— И почему? — спросила Ангела.
— Она меня не любила. Делала вид, подчинялась воле родителей. Хорошо притворялась, не хотела меня обижать. Готье — я ему доверял как себе. Другой бы сразу взревновал — почему это жена так много с ним общается? А я, наоборот, радовался, что близкие мне люди ладят между собой. Готье ее полюбил. Она полюбила его. Сильное было чувство. Сильнее, чем дружба, совместно пролитая кровь. Толкнула на предательство. Увидев это, я отказался от любви. Что она делает с человеком? А чуть позже я отказался и от ненависти, ибо она еще страшнее, сжигает тебя изнутри. — Я сжал ладони так, что ногти впились в кожу.
— Вы их простили? Оставили ненависть? — в голосе Ангелы была надежда.

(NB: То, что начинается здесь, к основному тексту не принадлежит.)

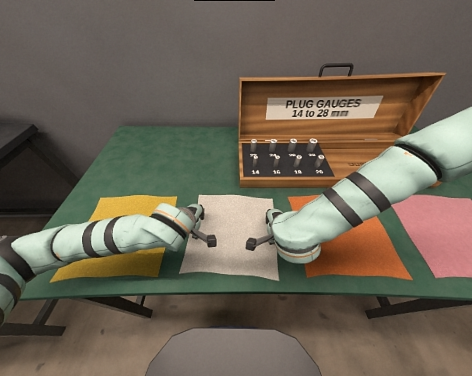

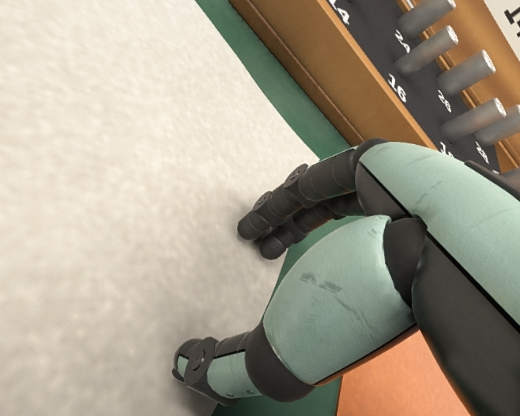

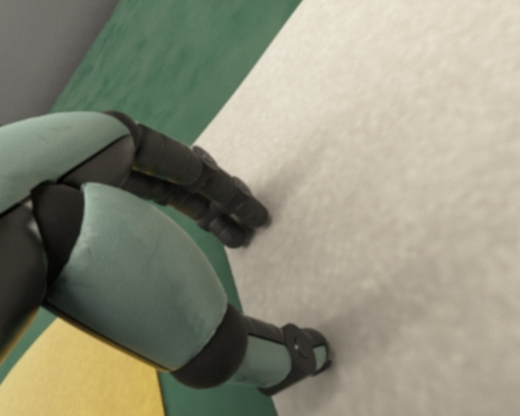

— Простил? Нет. Ненавидеть перестал — да. Но только после того, как отыскал их. Далеко, очень далеко убежали влюбленные. Постоянно путешествовали, меняли место жительства, имена. Но я шел по следу, как гончая собака. Вспомню — становится страшно, каким я был. Кровь казалась мене красной водицей. Догнал. Ночью пришел в гости. Местный князь поселил волшебника-лекаря у себя во дворце. Пришлось повозиться со стражей. Кого убил, кого усыпил. Шума не было. Вошел в спальню, они меня не ждали. Готье пробовал сопротивляться. Силы были неравны. Посмотрел в их глаза. Нет ни следа былой приязни. Ненависть, злоба на меня, хотя это они, они во всем были виноваты! — чуть не сорвался на крик. — Чувствовал тогда не удовлетворение — настиг преступников, а усталость, какую-то обреченность, тоску. Боль, оттого что ничего нельзя изменить и, как я сейчас ни поступлю, все равно будет только хуже. Хотелось умереть — вот такая грустная история, Ангела. Глупая и бессмысленная.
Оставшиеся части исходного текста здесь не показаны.